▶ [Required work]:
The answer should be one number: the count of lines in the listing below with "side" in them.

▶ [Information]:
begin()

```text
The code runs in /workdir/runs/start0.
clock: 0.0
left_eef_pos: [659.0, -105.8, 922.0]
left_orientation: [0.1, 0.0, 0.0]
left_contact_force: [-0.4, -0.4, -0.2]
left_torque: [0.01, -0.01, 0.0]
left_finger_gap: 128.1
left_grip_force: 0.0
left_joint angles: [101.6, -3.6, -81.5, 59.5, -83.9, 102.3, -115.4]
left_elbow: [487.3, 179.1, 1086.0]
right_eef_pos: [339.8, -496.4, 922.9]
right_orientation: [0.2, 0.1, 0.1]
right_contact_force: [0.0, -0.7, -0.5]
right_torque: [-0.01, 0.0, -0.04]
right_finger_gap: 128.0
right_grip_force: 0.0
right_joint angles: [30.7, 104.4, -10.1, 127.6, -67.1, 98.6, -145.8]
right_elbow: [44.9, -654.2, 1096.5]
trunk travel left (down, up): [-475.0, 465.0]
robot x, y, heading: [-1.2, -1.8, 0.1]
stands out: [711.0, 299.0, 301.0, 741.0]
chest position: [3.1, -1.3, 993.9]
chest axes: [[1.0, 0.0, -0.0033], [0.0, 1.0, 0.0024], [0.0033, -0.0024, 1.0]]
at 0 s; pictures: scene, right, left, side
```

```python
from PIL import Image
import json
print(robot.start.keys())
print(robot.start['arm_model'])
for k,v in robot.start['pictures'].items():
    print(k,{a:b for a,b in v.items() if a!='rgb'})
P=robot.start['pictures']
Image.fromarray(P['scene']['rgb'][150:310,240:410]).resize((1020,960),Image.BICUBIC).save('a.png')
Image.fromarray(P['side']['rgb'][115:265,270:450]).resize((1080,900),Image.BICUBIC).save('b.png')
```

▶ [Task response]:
2